На тропе ничего не изменилось — просто мы встретились по его инициативе и снова разошлись каждый по своим делам. Мне стало легче ходить на озеро, а медведь принял территорию человека в своем «доме» и старался уважать мой личный участок на берегу, где оставались всегда мои удочки, котелок и топор. За вещи я был спокоен.
А еще я хорошо знал и даже проверил, что если остаться на его тропе и подождать, иногда и долго, то увидишь Лесника, совсем не испугавшегося тебя. В таких случаях он приостанавливался, собирался немного сердиться, но не рычал. Я не хотел терять доброго соседа и уходил, а на следующее утро точно знал, что Лесник не свернул в сторону, а шел следом, провожая меня до границ своего хозяйства.
Расстояние между нами? Немного меньше, чем для выстрела из двустволки наверняка.
За новый кружочек на своей карте я благодарен прежде всего Шарику. В этот раз Шарик захрипел далеко за выпасом, и Василий спокойно определил, что пес лает на медведя… Хрип собаки жил долго. Шарик прошел с ревом вдоль выпаса, спустился в низину к озеру и отстал от зверя только в настоящем лесу.
Во встречах с Лесником я достаточно приучил медведя к себе и вызвал с его стороны любопытство. Со стороны человека в том знакомстве не было излишней навязчивости, а потому утвердительно расписаться в добродушии зверя я пока не мог… Другое дело — прийти незваным гостем и навязать знакомство. В крайнем случае я надеялся отступить. И теперь я шел к очередному медведю, которого обнаружил Шарик.
В деревне меня каждый вечер дожидалась карта, по которой карандашом я уже обошел весь медвежий «дом». После очередного выхода к нему карандашная линия оживала, оживала моими шагами вокруг предполагаемого места жительства зверя. Об этих путешествиях в моем дневнике оставались несложные, но достаточно точные записи…

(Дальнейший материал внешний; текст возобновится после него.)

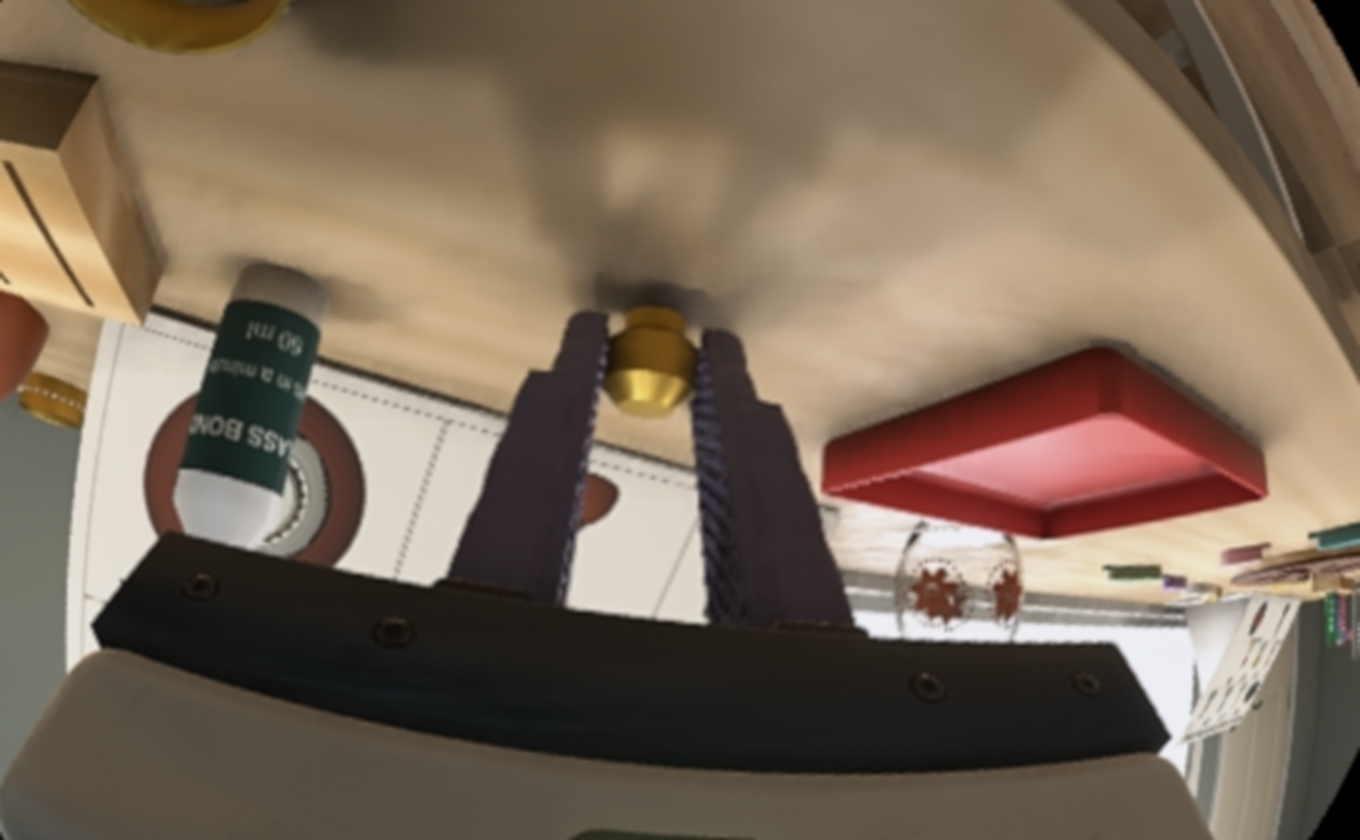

Первый день. Шарик оказался прав: медведь был в малиннике, точно на юг от моего дома. Он обсасывал ягодные кусты, услышал собаку и ушел по дороге еще дальше на юг… Там дальше ручей, прежняя пашня, разнолесье, поднявшееся после вырубок, — место медвежье, удобное для кормежки… Но дальше я не пошел. Медведь оставался в стороне, а я обрезал его владения с запада.

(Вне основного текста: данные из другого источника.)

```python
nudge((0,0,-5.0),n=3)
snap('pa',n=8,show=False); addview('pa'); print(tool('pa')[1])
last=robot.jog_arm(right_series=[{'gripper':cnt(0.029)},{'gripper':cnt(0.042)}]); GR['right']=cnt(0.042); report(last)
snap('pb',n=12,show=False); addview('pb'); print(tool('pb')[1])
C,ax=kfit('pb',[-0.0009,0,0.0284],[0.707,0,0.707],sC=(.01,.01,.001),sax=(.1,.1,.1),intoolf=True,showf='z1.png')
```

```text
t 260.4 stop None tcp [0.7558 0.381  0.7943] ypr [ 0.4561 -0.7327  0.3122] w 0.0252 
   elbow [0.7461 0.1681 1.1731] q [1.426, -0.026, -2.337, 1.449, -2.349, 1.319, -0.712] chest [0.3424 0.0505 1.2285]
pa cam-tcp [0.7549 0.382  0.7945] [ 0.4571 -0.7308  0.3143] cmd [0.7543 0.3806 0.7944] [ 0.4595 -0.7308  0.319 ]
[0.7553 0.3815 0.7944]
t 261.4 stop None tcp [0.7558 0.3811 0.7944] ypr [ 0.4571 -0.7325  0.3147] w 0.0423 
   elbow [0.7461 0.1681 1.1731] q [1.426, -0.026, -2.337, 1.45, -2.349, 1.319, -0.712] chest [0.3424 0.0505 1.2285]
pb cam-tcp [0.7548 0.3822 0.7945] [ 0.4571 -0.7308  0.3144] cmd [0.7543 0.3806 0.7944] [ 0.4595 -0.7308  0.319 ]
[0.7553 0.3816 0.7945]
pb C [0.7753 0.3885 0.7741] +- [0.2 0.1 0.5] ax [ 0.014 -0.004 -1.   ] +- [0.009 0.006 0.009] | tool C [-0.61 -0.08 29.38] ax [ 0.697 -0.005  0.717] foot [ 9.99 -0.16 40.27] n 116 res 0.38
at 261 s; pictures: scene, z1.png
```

Юго–западная дорога людей — медведь на дорогу не выходил ни сегодня, ни вчера, ни много раньше… Дорога за спиной — иду по компасу под елями, иду на восток, туда, где должна быть та самая бывшая пашня, к которой и отправился медведь из малинника.
След появился четко на мелком сыром мху елового лога, как и отпечатки моих подошв… Медведь поднимался вверх, в лесной остров. Лапы скользили по склону, срывали зеленый бархат таежного ковра, сыпали вниз кусочки коричневой почвы… Медведь пришел сюда с поляны. Поляна рядом. Я отметил сегодняшний след животного ножом по елке, вложив в расщеп полоску коры — полоска показывала направление, куда ушел зверь. До поляны других следов не увидел. Полян две, бывшие пашни: Большое Угольное и Малое Угольное. На Малом я разыскал разрытый муравейник, на Большом — уже медвежьи тропы. Тропы оставались смятой травой. Густые, ломкие от зрелости стебли рассказывали, что медведь здесь бродил не только сегодня.